Oft Lebensbegleiter über lange Zeit
Die chronisch-obstruktive Lungenerkrankung (COPD) betrifft hierzulande Millionen Menschen. Viele waren oder sind Raucher – aber nicht alle
„Wir können die Lebensqualität der Patienten heute deutlich verbessern.“Professor Jürgen Behr
München Schätzungen gehen davon aus, dass in Deutschland zehn bis zwölf Prozent der Erwachsenen über 40 Jahren unter einer chronisch-obstruktiven, also mit einer Atemwegsverengung einhergehenden, Lungenerkrankung (kurz COPD) leiden – insgesamt über sechs Millionen Menschen. Und die Zahlen sollen weiter dramatisch ansteigen. Warum ist das so, und was kann man tun? Wir fragten Professor Jürgen Behr, Inhaber des ersten Lehrstuhls für klinische Pneumologie in Bayern an der Ludwig-Maximilians-Universität München, Chefarzt Pneumologie der Asklepios Fachkliniken München-Gauting sowie Co-Leiter des „Comprehensive Pneumology Center“(CPC), das Mitglied des Deutschen Zentrums für Lungenforschung ist.

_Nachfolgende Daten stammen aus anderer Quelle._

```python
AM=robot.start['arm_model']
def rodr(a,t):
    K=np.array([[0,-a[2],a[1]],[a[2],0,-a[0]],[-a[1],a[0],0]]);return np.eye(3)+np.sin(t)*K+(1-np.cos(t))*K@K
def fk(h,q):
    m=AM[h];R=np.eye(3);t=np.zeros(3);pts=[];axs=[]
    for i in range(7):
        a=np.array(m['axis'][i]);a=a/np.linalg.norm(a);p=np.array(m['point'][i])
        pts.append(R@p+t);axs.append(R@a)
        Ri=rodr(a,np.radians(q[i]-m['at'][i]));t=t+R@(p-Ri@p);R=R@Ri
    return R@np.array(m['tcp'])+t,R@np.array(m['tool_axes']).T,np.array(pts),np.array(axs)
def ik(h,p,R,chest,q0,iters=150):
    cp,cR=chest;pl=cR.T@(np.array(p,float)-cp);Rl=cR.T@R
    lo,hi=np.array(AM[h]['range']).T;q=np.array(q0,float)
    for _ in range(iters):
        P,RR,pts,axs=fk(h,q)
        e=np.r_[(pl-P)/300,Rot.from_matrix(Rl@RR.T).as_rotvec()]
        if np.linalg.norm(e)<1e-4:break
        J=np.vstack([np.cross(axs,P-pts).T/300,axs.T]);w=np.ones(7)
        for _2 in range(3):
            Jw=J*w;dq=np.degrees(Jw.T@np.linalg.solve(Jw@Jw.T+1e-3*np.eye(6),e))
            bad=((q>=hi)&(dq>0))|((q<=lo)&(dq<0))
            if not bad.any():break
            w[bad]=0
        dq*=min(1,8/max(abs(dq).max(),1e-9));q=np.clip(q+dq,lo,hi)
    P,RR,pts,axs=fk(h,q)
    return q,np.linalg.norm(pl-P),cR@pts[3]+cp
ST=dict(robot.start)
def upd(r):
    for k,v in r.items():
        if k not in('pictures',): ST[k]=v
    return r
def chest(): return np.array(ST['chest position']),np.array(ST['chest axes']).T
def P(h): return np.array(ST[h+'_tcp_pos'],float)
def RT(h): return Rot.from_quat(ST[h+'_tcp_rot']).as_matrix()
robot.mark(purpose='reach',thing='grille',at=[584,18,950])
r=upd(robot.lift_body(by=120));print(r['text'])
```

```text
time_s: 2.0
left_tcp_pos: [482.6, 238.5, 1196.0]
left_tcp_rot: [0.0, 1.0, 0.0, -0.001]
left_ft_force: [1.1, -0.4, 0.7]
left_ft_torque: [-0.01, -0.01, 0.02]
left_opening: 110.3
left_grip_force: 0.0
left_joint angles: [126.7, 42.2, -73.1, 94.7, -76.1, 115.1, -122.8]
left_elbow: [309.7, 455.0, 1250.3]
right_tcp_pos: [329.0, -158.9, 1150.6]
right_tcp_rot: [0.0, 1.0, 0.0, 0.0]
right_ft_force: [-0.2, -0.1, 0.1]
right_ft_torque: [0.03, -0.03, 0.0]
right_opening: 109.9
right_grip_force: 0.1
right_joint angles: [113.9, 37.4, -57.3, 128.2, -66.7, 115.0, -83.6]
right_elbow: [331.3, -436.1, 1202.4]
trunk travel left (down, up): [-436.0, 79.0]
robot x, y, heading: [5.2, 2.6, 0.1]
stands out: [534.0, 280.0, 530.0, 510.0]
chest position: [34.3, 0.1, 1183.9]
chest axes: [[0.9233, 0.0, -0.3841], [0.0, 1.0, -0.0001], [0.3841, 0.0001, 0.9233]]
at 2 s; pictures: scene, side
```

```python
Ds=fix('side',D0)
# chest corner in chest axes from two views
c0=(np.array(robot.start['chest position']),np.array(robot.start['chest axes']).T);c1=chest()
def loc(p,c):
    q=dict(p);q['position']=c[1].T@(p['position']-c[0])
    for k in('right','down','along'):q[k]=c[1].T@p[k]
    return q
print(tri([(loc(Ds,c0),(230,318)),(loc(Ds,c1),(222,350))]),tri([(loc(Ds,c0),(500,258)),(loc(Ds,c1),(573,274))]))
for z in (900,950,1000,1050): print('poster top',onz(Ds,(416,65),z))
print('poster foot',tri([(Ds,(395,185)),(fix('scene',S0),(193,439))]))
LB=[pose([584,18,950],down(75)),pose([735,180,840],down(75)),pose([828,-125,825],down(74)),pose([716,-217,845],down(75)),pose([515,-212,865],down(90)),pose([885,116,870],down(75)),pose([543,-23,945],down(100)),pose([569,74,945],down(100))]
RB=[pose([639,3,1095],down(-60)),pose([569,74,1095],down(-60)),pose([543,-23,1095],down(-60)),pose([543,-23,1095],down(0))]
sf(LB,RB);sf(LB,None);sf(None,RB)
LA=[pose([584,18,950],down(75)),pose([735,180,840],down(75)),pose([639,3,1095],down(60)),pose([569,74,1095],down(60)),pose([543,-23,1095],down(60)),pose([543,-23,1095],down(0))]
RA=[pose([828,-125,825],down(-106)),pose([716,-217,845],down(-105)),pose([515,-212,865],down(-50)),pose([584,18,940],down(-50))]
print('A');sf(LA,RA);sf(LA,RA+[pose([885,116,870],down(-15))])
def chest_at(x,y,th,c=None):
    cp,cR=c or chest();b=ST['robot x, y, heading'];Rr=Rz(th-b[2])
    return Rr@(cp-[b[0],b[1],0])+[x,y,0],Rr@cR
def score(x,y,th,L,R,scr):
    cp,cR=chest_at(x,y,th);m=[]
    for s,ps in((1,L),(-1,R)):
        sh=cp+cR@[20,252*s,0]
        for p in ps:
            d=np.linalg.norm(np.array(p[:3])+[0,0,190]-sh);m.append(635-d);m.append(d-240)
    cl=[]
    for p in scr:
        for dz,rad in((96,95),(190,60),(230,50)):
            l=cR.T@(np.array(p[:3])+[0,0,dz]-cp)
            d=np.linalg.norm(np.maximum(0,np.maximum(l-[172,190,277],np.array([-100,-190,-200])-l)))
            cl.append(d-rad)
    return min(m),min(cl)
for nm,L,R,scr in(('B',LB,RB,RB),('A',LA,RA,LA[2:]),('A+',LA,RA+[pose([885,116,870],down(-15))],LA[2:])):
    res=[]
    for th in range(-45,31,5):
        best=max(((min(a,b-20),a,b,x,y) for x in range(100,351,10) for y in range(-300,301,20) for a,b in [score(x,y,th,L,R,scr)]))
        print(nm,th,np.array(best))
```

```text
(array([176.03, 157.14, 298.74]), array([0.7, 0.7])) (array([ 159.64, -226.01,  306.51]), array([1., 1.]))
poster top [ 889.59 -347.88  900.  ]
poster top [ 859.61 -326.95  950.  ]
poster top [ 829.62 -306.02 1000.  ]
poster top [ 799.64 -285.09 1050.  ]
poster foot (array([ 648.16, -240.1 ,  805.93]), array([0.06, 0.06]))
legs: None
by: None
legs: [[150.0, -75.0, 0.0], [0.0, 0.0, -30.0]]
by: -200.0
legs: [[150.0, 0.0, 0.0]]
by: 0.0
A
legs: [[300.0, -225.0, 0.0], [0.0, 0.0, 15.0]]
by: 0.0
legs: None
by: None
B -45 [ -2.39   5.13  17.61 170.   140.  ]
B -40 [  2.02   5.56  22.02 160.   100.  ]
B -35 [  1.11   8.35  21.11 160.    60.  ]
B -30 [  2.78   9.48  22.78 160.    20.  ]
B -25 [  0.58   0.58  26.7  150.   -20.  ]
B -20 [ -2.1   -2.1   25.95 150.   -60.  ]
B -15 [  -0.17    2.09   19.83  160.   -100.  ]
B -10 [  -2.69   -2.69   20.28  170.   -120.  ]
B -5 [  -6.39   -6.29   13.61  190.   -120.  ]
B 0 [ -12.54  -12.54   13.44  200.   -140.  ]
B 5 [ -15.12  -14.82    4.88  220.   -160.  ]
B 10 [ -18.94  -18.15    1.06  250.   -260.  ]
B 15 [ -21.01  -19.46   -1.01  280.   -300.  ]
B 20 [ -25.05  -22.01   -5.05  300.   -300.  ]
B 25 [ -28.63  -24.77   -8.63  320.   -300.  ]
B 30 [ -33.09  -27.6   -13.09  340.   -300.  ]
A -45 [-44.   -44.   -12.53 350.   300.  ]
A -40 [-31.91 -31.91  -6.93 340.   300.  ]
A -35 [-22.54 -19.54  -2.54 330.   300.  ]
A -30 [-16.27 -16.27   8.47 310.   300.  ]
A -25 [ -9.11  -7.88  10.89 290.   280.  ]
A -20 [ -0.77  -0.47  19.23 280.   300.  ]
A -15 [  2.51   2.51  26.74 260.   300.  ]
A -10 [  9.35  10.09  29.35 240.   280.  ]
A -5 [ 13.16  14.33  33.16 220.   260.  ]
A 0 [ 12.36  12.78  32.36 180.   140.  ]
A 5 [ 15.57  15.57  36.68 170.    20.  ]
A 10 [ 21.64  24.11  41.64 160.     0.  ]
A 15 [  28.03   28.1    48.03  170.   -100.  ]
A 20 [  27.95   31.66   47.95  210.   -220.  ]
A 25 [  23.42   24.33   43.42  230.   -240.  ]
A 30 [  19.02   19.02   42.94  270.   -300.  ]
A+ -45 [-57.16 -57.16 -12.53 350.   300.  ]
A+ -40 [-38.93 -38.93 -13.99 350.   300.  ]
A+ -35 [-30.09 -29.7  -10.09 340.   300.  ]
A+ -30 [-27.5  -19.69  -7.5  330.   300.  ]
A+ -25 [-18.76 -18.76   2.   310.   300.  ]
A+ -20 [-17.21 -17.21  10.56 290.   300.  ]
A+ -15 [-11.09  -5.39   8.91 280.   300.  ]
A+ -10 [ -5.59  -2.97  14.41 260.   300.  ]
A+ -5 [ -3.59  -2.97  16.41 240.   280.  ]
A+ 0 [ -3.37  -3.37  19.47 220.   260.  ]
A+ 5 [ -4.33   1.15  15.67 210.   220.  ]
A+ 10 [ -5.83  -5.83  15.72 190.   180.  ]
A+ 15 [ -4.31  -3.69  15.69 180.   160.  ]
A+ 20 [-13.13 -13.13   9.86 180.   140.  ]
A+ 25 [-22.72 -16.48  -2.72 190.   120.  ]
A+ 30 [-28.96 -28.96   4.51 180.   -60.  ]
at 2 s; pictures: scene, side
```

Herr Professor Behr, wo sehen Sie die COPD in einer Rangliste der bedrohlichsten Lungenkrankheiten?
Behr: Das kommt auf den Blickwinkel an. Wenn man die Sterblichkeit weltweit betrachtet, steht die COPD sicher ganz oben. Aber wenn man den Einzelfall ansieht, so lebt ein Patient mit seiner COPD oft sehr lange, da gibt es andere Lungenkrankheiten, die sehr viel schneller zum Tode führen. Die Erkrankung ist oft über einen langen Zeitraum lebensbegleitend.
Lungenärzte berichten über eine dramatische Zunahme der COPD-Todesfälle – seit 2005 um 25 Prozent. Was sind die Ursachen für diese Entwicklung?
Behr: Einerseits hängt das damit zusammen, dass die Menschen immer älter werden. Ein anderer Punkt ist der, dass andere Erkrankungen wie etwa Herz-Kreislauf-Leiden immer besser behandelt werden – und die Leute dann eben an einer Lungenerkrankung sterben. Und natürlich ist es auch so, dass die Zeit des intensiven Zigarettenrauchens, die Tabakepidemie seit den 1960er Jahren, sich niederschlägt in der Mortalität. Wenn es über Jahrzehnte 30 Prozent Raucher in der Bevölkerung gibt, wie das in Deutschland der Fall war, macht sich das in der Sterblichkeit bemerkbar.
Auch eine hohe Dunkelziffer an COPD-Kranken wird vermutet. Woran liegt das?
Behr: Daran, dass die Symptome oft verharmlost werden, man sagt, naja, der hat halt einen Raucherhusten, ohne dass jemals wirklich nachge- und eine Lungenfunktionsprüfung gemacht wird.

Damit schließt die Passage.